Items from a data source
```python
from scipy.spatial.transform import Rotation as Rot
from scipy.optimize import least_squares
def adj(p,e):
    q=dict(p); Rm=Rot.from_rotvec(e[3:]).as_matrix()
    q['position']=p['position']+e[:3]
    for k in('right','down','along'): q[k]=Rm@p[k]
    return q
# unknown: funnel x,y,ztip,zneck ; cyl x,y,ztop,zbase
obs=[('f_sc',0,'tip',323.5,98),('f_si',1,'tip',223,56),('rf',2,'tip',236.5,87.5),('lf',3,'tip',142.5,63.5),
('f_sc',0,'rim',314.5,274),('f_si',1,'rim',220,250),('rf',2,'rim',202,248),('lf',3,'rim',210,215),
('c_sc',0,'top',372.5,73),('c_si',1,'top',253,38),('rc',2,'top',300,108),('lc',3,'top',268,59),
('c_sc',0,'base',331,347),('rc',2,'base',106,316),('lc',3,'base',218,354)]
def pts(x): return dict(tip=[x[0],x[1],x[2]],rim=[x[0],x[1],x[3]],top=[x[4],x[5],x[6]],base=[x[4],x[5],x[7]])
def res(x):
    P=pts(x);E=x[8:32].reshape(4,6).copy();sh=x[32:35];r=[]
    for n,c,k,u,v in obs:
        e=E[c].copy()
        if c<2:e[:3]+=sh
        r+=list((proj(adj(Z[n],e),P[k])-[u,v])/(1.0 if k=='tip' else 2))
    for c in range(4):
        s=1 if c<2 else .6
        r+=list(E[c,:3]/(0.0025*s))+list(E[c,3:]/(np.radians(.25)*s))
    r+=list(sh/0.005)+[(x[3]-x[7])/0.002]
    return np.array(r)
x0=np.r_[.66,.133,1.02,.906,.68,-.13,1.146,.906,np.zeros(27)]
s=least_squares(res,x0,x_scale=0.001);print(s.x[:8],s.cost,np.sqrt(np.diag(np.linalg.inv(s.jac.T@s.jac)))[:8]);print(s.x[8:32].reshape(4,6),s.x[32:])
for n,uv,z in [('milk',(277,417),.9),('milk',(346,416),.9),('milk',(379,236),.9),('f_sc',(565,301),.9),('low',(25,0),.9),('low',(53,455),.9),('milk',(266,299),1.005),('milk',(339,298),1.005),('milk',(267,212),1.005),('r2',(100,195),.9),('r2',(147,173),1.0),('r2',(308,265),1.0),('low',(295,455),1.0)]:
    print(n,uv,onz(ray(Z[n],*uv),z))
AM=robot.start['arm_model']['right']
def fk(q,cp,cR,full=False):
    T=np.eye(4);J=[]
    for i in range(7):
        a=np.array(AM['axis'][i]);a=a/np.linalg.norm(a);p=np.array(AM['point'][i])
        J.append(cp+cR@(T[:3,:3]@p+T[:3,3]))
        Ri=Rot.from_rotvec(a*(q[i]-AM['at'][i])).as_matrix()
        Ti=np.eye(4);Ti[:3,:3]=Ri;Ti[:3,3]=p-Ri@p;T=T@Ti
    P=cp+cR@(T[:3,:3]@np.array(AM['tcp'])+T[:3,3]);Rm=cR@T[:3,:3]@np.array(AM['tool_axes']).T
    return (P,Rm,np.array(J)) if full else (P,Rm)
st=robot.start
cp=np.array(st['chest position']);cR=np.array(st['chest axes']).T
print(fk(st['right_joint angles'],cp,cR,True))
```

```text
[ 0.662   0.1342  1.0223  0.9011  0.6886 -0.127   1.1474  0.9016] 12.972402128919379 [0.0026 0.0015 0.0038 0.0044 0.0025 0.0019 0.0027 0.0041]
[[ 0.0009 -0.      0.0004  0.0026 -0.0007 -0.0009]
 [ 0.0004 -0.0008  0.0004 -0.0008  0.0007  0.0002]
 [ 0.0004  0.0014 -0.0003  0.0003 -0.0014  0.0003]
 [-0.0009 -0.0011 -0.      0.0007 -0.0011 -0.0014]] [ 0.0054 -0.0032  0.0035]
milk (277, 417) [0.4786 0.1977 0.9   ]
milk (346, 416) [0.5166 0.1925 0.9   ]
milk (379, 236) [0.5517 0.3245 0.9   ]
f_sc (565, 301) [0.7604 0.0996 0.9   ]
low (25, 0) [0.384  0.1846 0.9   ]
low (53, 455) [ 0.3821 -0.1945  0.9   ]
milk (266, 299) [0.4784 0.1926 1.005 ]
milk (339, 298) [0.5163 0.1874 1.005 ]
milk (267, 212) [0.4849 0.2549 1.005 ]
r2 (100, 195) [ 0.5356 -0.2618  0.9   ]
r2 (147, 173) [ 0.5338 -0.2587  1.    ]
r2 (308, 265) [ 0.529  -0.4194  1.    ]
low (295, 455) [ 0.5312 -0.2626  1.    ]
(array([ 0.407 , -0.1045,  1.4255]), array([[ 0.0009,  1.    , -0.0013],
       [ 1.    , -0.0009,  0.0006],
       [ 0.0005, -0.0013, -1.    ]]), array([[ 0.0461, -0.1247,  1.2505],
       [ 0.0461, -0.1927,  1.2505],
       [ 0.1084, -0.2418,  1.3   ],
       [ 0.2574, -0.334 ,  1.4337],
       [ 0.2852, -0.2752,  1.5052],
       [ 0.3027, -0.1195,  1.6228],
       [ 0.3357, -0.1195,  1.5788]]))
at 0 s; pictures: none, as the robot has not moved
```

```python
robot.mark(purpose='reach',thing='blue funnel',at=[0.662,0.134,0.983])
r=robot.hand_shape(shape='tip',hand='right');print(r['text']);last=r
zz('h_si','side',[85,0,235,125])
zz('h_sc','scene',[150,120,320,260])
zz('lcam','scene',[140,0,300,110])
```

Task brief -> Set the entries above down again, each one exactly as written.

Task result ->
```python
from scipy.spatial.transform import Rotation as Rot
from scipy.optimize import least_squares
def adj(p,e):
    q=dict(p); Rm=Rot.from_rotvec(e[3:]).as_matrix()
    q['position']=p['position']+e[:3]
    for k in('right','down','along'): q[k]=Rm@p[k]
    return q
# unknown: funnel x,y,ztip,zneck ; cyl x,y,ztop,zbase
obs=[('f_sc',0,'tip',323.5,98),('f_si',1,'tip',223,56),('rf',2,'tip',236.5,87.5),('lf',3,'tip',142.5,63.5),
('f_sc',0,'rim',314.5,274),('f_si',1,'rim',220,250),('rf',2,'rim',202,248),('lf',3,'rim',210,215),
('c_sc',0,'top',372.5,73),('c_si',1,'top',253,38),('rc',2,'top',300,108),('lc',3,'top',268,59),
('c_sc',0,'base',331,347),('rc',2,'base',106,316),('lc',3,'base',218,354)]
def pts(x): return dict(tip=[x[0],x[1],x[2]],rim=[x[0],x[1],x[3]],top=[x[4],x[5],x[6]],base=[x[4],x[5],x[7]])
def res(x):
    P=pts(x);E=x[8:32].reshape(4,6).copy();sh=x[32:35];r=[]
    for n,c,k,u,v in obs:
        e=E[c].copy()
        if c<2:e[:3]+=sh
        r+=list((proj(adj(Z[n],e),P[k])-[u,v])/(1.0 if k=='tip' else 2))
    for c in range(4):
        s=1 if c<2 else .6
        r+=list(E[c,:3]/(0.0025*s))+list(E[c,3:]/(np.radians(.25)*s))
    r+=list(sh/0.005)+[(x[3]-x[7])/0.002]
    return np.array(r)
x0=np.r_[.66,.133,1.02,.906,.68,-.13,1.146,.906,np.zeros(27)]
s=least_squares(res,x0,x_scale=0.001);print(s.x[:8],s.cost,np.sqrt(np.diag(np.linalg.inv(s.jac.T@s.jac)))[:8]);print(s.x[8:32].reshape(4,6),s.x[32:])
for n,uv,z in [('milk',(277,417),.9),('milk',(346,416),.9),('milk',(379,236),.9),('f_sc',(565,301),.9),('low',(25,0),.9),('low',(53,455),.9),('milk',(266,299),1.005),('milk',(339,298),1.005),('milk',(267,212),1.005),('r2',(100,195),.9),('r2',(147,173),1.0),('r2',(308,265),1.0),('low',(295,455),1.0)]:
    print(n,uv,onz(ray(Z[n],*uv),z))
AM=robot.start['arm_model']['right']
def fk(q,cp,cR,full=False):
    T=np.eye(4);J=[]
    for i in range(7):
        a=np.array(AM['axis'][i]);a=a/np.linalg.norm(a);p=np.array(AM['point'][i])
        J.append(cp+cR@(T[:3,:3]@p+T[:3,3]))
        Ri=Rot.from_rotvec(a*(q[i]-AM['at'][i])).as_matrix()
        Ti=np.eye(4);Ti[:3,:3]=Ri;Ti[:3,3]=p-Ri@p;T=T@Ti
    P=cp+cR@(T[:3,:3]@np.array(AM['tcp'])+T[:3,3]);Rm=cR@T[:3,:3]@np.array(AM['tool_axes']).T
    return (P,Rm,np.array(J)) if full else (P,Rm)
st=robot.start
cp=np.array(st['chest position']);cR=np.array(st['chest axes']).T
print(fk(st['right_joint angles'],cp,cR,True))
```

```text
[ 0.662   0.1342  1.0223  0.9011  0.6886 -0.127   1.1474  0.9016] 12.972402128919379 [0.0026 0.0015 0.0038 0.0044 0.0025 0.0019 0.0027 0.0041]
[[ 0.0009 -0.      0.0004  0.0026 -0.0007 -0.0009]
 [ 0.0004 -0.0008  0.0004 -0.0008  0.0007  0.0002]
 [ 0.0004  0.0014 -0.0003  0.0003 -0.0014  0.0003]
 [-0.0009 -0.0011 -0.      0.0007 -0.0011 -0.0014]] [ 0.0054 -0.0032  0.0035]
milk (277, 417) [0.4786 0.1977 0.9   ]
milk (346, 416) [0.5166 0.1925 0.9   ]
milk (379, 236) [0.5517 0.3245 0.9   ]
f_sc (565, 301) [0.7604 0.0996 0.9   ]
low (25, 0) [0.384  0.1846 0.9   ]
low (53, 455) [ 0.3821 -0.1945  0.9   ]
milk (266, 299) [0.4784 0.1926 1.005 ]
milk (339, 298) [0.5163 0.1874 1.005 ]
milk (267, 212) [0.4849 0.2549 1.005 ]
r2 (100, 195) [ 0.5356 -0.2618  0.9   ]
r2 (147, 173) [ 0.5338 -0.2587  1.    ]
r2 (308, 265) [ 0.529  -0.4194  1.    ]
low (295, 455) [ 0.5312 -0.2626  1.    ]
(array([ 0.407 , -0.1045,  1.4255]), array([[ 0.0009,  1.    , -0.0013],
       [ 1.    , -0.0009,  0.0006],
       [ 0.0005, -0.0013, -1.    ]]), array([[ 0.0461, -0.1247,  1.2505],
       [ 0.0461, -0.1927,  1.2505],
       [ 0.1084, -0.2418,  1.3   ],
       [ 0.2574, -0.334 ,  1.4337],
       [ 0.2852, -0.2752,  1.5052],
       [ 0.3027, -0.1195,  1.6228],
       [ 0.3357, -0.1195,  1.5788]]))
at 0 s; pictures: none, as the robot has not moved
```

```python
robot.mark(purpose='reach',thing='blue funnel',at=[0.662,0.134,0.983])
r=robot.hand_shape(shape='tip',hand='right');print(r['text']);last=r
zz('h_si','side',[85,0,235,125])
zz('h_sc','scene',[150,120,320,260])
zz('lcam','scene',[140,0,300,110])
```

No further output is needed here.